I sold thousands of Flippy Flopper pet toys, and asked the company, BMB Pet, if they’d consider giving me an exclusive as a reseller, but they were not interested. After a few years, lowballers started ruining the profit margins, which were slim to begin with.

The pet toys I sold were sold at PetSmart for $15 – way overpriced. People came to me on eBay when WalMart stopped selling the product, and I was in the right place at the right time. I sold them for about $8 each. With no price control from BMB, anyone could resell them, and within two years there was no longer fifty cents profit to be made, as Joe Lowball came onto eBay and found he could sell them and tolerate unbelievably low profits, if he starved his family and waited long enough.

It was years-ago I gave up on that platform. Amazon came along, and I was an early third-party seller there. At the time, eBay’s big advantage was its really excellent feedback system, where feedback could let a buyer know quite a lot about the history of the individual eBay seller. Amazon’s big advantage was so simple it was bound to go stale soon : checkout. Simply the trust the public had in using the Amazon website to pay money. Both Amazon and eBay have had growing pains ever since, which can be seen in the very strange systems both companies currently use for “feedback.” Both allow BOTH a product review AND a seller feedback. It’s agonizingly paperwork-ey for a consumer, and the buttons to press are hard to find. Gone is eBay’s advantage, and now the landscape is nothing BUT low-priced sellers, mostly from China.

On Amazon, the China sellers have become famous for doing anything they can to get positive feedback. They put zero effort into selling anything. This is because all they have to do is list an item and get lots of positive feedback, and the Amazon machine automatically prioritizes them. This is aggravated by Amazon’s “customer is always right” policy regarding returns, defects, shipping issues or refunds. The seller will almost always lose any case about any complaint from any customer. The trend has been very strong for many big-traffic sellers to forget about selling, and instead work the Amazon “machine.” The buttons on the machine say “good feedback” and “bad feedback.” For good feedback, the machine will sell more shit for you. For bad feedback, you can EASILY have your account suspended.

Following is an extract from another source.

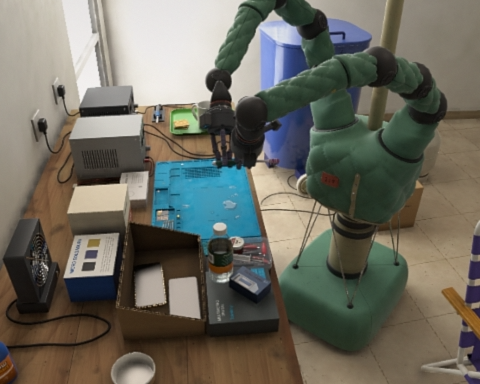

And even if you don’t have your Amazon seller account suspended or privileges completely revoked, which happens very frequently, by getting any bad feedback you’re basically taking a shot to the foot on Amazon. The system will automatically downgrade your item’s visibility.

This long story is going somewhere. Amazon will probably become bigger, following the Microsoft route of world domination without apologizing, buying or destroying anything in its way, and eBay will continue to serve a more and more limited purpose, based on it’s mediocre quality. Some items you can only find there, but antiques and collectibles are also for sale at other, more reputable outlets, boutique online selling platforms that cater to only women’s clothes, vinyl records or guitars, for example.

The biggest damage we’ll continue to see is a by-product of Amazon’s leanings and seller reactions (trying to get good feedback); an unintentional but probably inevitable scenario, and the protagonist is the greedy consumer. There’s a huge trend for customers to try to rip off sellers.

Because China is far away, even making goods for cheap, they still have to deal with shipping costs, in order to continue to manipulate Amazon. This is what happens. I ordered a lava lamp. It came from China. It’s difficult on Amazon to ascertain basic things about what you’re purchasing, but the item arrived within a week or so, and everything seemed fine. I plugged it in, and the bulb popped. I emailed the seller, without thinking too much, told him the bulb popped, and maybe he could send another? I figured it’s like five cents. The seller immediately replied (through Amazon), to tell me I should keep the lava lamp (about $30 USD) and he’ll send another.

Now I have two.

The trend is, keep it, it will cost too much to ship back.

You can see where this is going.

Shipping is like a crowbar in the business of small time international trade.

Amazon now has its own international shipping service. As a seller, if I sell something to a customer in, say, Puerto Rico, it could be prohibitively expensive to ship it from here on the mainland US. So Amazon tries to make it work, requiring me to only send the sold item to a hub. They give me a US address, and they get it to PR for me. They do it.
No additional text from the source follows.